Recent bill shocks have once again put the Energy Regulatory Commission (ERC) and Manila Electric Co. (Meralco) on the defensive. ERC maintains it is just implementing Epira or other laws in collecting these charges, while Meralco insists it’s just the bill collector. But for a minimum wage earner in Metro Manila, this is a distinction without a difference.

Why is the consumer the default shock absorber for every social and corporate cost? Consider the lifeline subsidy and the funding for the Pantawid Pamilyang Pilipino Program. While protection for the marginalized is a noble state duty, isn’t it a duty that should be funded via taxation?

Likewise, shouldn’t the government and private sector foot the bill for “green energy auction allowances” and “feed-in tariffs” if they want to entice renewable energy investment?

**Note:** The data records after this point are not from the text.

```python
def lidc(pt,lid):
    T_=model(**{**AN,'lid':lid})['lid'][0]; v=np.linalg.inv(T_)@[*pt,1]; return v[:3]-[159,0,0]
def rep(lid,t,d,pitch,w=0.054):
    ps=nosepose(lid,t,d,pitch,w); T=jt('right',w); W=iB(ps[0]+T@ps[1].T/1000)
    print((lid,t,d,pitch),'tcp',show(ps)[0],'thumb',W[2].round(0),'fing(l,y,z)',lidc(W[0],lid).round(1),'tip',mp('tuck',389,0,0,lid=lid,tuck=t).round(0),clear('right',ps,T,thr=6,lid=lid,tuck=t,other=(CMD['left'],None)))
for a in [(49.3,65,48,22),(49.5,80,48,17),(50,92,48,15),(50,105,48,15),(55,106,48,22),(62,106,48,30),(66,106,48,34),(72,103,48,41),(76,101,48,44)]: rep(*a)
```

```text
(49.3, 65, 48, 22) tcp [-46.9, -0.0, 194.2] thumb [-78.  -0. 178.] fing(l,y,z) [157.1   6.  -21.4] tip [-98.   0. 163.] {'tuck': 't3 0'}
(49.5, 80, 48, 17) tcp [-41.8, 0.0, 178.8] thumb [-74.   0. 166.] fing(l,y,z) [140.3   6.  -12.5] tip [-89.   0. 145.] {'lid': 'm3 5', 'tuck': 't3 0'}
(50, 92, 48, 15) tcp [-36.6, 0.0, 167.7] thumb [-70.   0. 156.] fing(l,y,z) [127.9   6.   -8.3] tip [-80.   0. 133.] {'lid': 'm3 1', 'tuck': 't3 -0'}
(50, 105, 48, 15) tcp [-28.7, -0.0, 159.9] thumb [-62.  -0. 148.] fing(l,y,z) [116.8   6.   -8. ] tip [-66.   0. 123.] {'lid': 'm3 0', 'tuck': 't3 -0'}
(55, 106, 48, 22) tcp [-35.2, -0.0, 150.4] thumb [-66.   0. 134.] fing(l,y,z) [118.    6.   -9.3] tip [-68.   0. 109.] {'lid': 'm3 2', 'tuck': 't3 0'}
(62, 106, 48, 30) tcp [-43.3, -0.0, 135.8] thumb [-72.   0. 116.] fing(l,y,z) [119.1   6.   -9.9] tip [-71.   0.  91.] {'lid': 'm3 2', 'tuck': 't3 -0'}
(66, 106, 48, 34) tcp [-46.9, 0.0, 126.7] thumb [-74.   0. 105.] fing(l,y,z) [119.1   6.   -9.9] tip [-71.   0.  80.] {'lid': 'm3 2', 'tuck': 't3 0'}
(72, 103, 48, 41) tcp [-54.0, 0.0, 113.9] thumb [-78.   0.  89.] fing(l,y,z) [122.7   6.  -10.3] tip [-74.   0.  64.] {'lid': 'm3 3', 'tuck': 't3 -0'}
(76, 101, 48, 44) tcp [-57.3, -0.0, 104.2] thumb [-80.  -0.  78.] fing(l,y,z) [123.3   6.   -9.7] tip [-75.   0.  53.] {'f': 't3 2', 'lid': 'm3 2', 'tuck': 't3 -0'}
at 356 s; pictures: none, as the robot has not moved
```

Regressive form of collection

Some may argue that shifting social costs to the national budget merely moves the burden from the power consumer to the taxpayer.

But the point is equity: Electricity bills are a regressive form of collection that penalizes unsubsidized consumers with flat-rate surcharges that ignore one’s ability to pay. By contrast, social protection programs identified in the budget may be funded through a tax system that is, for the most part, progressive.

To keep pass-through items on a utility bill is to essentially outsource the state’s welfare mandate to the private sector, forcing the middle class to serve as financier to every beneficiary while insulating energy giants from costs.

The Department of Energy (DOE) often points to the progress of the national electrification rate, now at 91.15 percent. But reaching the last mile is an empty victory if power remains expensive.

The cross-ownership loophole within Epira is another matter.

The law allows distribution utilities to own or have stakes in the very generation companies they buy power from, leading to what Makabayan lawmakers describe as “sweetheart deals” and “midnight PSAs (power supply agreements).” This bypasses the spirit of competition Epira was supposed to engender.

See Also

Review of Epira

In July 2024, President Marcos called for a review of Epira. In November 2025, ERC said it was consolidating key proposals to amend the law. Meanwhile, the 45th Epira Status Report released by DOE in February crowed about the “significant progress in building a competitive, transparent, and financially sustainable power sector.”

Sonny Africa, executive director of Ibon Foundation, acknowledged many factors behind the high cost of electricity, “but there’s no doubt that among the most urgent is the need for power sector reforms.”

He lamented, however, that proponents of Epira amendments “are oblivious to how privatized power is the root cause of high electricity prices, market manipulation, and inadequate infrastructure investment.” He argued for a strategic reclaiming of the power sector in the public interest.

Indeed, there must be more to energy policy than pass-through charges. Filipinos should not be forced to pay for stolen electricity, stranded debts, missionary electrification and watershed rehabilitation–causes that serve the public, yet are billed as private burdens.

It’s high time to apply Occam’s razor to Epira itself: If a law designed to bring down power costs has resulted in some of the highest rates in the region, the simplest explanation is that the law is the problem.